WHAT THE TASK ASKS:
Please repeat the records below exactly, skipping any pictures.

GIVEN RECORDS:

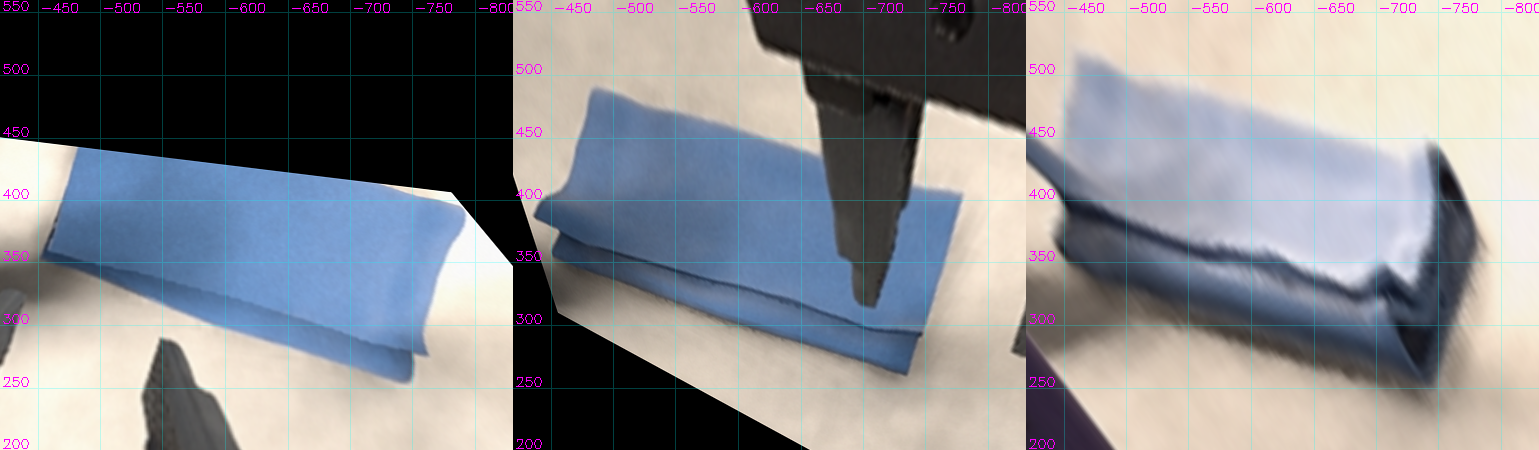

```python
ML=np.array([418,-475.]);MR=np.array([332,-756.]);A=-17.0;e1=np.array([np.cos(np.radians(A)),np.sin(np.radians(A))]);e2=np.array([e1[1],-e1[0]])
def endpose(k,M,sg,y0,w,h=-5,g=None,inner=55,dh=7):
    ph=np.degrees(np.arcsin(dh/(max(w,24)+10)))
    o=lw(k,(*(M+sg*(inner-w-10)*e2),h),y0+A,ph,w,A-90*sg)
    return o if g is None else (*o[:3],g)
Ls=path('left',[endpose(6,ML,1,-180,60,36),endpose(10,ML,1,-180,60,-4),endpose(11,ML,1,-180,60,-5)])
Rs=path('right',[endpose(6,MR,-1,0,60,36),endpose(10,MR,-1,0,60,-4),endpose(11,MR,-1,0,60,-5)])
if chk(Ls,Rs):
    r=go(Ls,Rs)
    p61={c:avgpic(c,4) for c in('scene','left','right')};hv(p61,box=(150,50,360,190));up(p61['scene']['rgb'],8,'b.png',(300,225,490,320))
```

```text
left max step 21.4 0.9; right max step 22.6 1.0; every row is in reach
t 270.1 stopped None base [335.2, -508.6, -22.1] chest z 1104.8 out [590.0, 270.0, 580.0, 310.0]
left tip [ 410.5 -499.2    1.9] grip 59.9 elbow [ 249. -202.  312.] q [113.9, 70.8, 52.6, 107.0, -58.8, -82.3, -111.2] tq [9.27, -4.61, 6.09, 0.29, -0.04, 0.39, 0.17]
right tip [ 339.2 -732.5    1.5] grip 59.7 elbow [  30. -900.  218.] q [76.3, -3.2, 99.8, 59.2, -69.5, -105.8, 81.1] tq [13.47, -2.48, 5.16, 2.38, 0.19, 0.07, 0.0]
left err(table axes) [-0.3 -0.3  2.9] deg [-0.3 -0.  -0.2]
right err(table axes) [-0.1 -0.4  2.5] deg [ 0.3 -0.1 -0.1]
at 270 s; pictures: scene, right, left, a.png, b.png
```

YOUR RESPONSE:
```python
ML=np.array([418,-475.]);MR=np.array([332,-756.]);A=-17.0;e1=np.array([np.cos(np.radians(A)),np.sin(np.radians(A))]);e2=np.array([e1[1],-e1[0]])
def endpose(k,M,sg,y0,w,h=-5,g=None,inner=55,dh=7):
    ph=np.degrees(np.arcsin(dh/(max(w,24)+10)))
    o=lw(k,(*(M+sg*(inner-w-10)*e2),h),y0+A,ph,w,A-90*sg)
    return o if g is None else (*o[:3],g)
Ls=path('left',[endpose(6,ML,1,-180,60,36),endpose(10,ML,1,-180,60,-4),endpose(11,ML,1,-180,60,-5)])
Rs=path('right',[endpose(6,MR,-1,0,60,36),endpose(10,MR,-1,0,60,-4),endpose(11,MR,-1,0,60,-5)])
if chk(Ls,Rs):
    r=go(Ls,Rs)
    p61={c:avgpic(c,4) for c in('scene','left','right')};hv(p61,box=(150,50,360,190));up(p61['scene']['rgb'],8,'b.png',(300,225,490,320))
```

```text
left max step 21.4 0.9; right max step 22.6 1.0; every row is in reach
t 270.1 stopped None base [335.2, -508.6, -22.1] chest z 1104.8 out [590.0, 270.0, 580.0, 310.0]
left tip [ 410.5 -499.2    1.9] grip 59.9 elbow [ 249. -202.  312.] q [113.9, 70.8, 52.6, 107.0, -58.8, -82.3, -111.2] tq [9.27, -4.61, 6.09, 0.29, -0.04, 0.39, 0.17]
right tip [ 339.2 -732.5    1.5] grip 59.7 elbow [  30. -900.  218.] q [76.3, -3.2, 99.8, 59.2, -69.5, -105.8, 81.1] tq [13.47, -2.48, 5.16, 2.38, 0.19, 0.07, 0.0]
left err(table axes) [-0.3 -0.3  2.9] deg [-0.3 -0.  -0.2]
right err(table axes) [-0.1 -0.4  2.5] deg [ 0.3 -0.1 -0.1]
at 270 s; pictures: scene, right, left, a.png, b.png
```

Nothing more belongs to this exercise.